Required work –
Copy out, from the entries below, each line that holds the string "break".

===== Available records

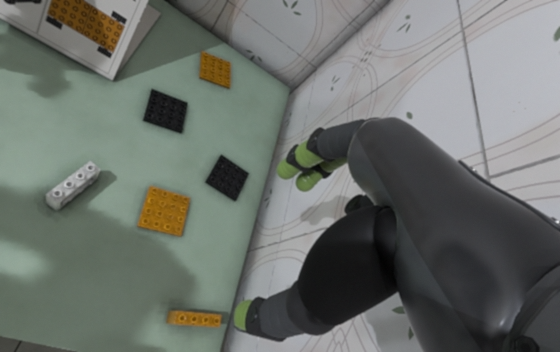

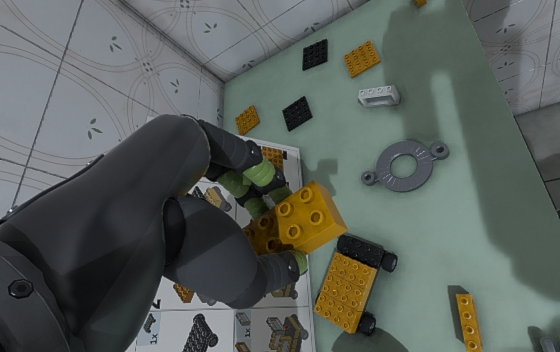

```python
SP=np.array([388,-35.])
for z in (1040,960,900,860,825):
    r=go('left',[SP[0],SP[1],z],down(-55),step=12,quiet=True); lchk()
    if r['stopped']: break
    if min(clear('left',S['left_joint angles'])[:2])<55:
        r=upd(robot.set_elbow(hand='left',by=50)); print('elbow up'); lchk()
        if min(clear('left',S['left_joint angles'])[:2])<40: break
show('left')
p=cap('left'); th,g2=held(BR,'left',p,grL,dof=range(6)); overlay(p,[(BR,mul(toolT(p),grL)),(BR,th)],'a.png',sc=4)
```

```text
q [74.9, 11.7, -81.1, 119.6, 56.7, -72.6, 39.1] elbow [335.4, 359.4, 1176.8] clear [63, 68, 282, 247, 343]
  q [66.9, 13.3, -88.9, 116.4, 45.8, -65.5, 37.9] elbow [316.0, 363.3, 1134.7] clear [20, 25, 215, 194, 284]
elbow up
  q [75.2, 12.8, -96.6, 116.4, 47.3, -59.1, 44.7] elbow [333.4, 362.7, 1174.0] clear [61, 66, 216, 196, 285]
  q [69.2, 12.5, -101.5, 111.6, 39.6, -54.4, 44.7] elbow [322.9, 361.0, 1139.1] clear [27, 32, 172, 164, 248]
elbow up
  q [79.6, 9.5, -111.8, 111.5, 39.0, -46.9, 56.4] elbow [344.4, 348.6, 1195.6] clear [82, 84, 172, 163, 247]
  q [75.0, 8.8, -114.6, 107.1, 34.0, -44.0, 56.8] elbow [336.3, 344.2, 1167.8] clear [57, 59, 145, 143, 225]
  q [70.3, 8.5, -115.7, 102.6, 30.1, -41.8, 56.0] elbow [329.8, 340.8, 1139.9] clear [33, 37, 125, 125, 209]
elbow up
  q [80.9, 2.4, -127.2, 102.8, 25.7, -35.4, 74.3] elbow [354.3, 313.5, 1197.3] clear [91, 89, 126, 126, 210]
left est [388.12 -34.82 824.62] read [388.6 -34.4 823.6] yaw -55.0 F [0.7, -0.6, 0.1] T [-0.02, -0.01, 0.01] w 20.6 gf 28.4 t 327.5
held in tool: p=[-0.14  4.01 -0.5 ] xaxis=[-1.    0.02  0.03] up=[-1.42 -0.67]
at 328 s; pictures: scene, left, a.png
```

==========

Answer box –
    if r['stopped']: break
        if min(clear('left',S['left_joint angles'])[:2])<40: break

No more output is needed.